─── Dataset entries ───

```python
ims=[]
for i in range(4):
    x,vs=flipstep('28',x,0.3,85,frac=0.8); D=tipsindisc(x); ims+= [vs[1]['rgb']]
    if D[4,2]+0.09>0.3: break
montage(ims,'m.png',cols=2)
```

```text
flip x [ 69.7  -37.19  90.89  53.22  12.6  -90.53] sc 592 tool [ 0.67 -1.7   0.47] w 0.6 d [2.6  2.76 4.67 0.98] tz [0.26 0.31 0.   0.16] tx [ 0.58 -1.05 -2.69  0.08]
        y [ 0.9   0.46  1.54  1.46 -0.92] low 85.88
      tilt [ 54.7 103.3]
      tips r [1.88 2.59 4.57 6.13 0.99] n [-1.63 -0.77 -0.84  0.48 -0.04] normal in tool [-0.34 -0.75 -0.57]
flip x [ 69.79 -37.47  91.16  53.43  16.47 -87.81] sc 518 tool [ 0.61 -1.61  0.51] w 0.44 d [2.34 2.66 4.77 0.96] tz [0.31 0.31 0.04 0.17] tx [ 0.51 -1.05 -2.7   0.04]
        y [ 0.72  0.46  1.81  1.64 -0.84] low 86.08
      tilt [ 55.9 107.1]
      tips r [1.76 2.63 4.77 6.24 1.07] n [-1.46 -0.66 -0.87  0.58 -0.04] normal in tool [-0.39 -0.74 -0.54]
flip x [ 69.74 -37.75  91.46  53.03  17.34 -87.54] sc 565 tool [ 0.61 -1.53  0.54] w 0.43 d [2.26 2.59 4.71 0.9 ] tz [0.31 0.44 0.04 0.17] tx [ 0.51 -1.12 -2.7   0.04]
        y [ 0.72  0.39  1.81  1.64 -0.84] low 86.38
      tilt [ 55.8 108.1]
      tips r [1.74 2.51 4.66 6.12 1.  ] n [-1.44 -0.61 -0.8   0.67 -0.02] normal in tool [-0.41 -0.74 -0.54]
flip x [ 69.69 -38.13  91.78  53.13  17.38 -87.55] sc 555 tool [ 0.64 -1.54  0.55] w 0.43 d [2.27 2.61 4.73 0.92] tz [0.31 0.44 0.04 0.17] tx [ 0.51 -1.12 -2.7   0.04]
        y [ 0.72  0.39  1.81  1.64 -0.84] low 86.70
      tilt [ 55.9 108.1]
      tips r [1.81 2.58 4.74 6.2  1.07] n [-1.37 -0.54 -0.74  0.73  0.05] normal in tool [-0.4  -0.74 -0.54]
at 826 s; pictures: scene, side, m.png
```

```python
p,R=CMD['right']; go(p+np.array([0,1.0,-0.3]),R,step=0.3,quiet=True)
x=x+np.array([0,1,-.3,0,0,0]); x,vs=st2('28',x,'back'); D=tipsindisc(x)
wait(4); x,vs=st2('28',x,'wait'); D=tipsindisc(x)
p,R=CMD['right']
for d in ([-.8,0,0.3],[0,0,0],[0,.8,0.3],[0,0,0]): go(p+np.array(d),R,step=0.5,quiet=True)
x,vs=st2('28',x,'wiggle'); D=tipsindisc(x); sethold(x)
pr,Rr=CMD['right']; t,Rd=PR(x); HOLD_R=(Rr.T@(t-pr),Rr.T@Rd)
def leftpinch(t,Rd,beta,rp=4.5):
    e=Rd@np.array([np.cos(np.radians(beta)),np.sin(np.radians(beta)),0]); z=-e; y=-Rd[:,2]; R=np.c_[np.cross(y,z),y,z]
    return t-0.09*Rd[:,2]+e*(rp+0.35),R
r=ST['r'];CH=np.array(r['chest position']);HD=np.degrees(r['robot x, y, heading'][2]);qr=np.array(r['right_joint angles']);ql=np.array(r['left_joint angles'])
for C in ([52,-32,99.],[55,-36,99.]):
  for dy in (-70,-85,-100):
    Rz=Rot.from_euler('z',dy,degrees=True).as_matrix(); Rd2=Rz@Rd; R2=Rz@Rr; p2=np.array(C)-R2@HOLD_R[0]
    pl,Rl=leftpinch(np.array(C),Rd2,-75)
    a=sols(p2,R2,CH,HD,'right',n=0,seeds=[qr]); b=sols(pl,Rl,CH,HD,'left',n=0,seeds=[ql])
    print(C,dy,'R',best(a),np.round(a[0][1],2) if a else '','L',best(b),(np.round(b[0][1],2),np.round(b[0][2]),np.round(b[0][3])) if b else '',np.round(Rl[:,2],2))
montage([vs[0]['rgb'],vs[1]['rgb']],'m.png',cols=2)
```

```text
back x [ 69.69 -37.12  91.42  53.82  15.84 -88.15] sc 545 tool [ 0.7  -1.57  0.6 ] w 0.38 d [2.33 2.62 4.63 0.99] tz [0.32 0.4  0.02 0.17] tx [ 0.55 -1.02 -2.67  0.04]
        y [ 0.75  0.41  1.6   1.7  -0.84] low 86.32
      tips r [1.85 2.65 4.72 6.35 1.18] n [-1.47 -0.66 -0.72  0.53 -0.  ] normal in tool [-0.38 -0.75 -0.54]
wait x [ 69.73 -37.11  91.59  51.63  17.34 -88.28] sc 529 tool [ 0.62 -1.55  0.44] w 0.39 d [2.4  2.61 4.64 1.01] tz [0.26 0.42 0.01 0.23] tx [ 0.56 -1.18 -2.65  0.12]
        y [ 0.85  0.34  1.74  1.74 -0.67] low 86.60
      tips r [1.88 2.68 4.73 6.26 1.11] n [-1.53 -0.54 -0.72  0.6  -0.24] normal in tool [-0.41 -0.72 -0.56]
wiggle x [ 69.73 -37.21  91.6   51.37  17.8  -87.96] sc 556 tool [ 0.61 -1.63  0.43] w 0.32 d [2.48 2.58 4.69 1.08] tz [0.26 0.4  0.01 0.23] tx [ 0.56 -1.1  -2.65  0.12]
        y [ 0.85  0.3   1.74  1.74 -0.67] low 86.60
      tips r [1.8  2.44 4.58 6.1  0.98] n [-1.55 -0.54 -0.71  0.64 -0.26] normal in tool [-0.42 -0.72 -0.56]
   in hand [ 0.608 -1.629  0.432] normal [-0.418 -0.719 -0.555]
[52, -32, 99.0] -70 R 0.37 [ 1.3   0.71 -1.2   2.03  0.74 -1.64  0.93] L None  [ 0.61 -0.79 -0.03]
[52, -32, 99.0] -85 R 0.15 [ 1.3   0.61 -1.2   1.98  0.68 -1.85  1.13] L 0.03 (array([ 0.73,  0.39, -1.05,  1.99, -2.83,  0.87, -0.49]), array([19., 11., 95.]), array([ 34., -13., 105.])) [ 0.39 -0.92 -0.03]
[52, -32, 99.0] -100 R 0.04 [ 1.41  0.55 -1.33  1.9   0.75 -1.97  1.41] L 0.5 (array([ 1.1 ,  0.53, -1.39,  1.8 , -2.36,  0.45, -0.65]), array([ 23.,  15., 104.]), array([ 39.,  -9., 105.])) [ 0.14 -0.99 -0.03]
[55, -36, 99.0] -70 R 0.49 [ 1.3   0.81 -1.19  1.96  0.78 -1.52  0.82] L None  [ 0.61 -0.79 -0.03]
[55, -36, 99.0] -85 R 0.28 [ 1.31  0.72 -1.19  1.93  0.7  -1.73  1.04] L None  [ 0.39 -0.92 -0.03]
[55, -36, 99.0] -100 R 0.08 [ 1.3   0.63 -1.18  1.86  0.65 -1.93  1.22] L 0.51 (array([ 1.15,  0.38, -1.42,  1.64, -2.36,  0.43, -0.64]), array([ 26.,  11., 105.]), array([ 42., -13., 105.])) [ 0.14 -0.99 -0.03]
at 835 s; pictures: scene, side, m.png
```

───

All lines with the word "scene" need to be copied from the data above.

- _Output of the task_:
at 826 s; pictures: scene, side, m.png
at 835 s; pictures: scene, side, m.png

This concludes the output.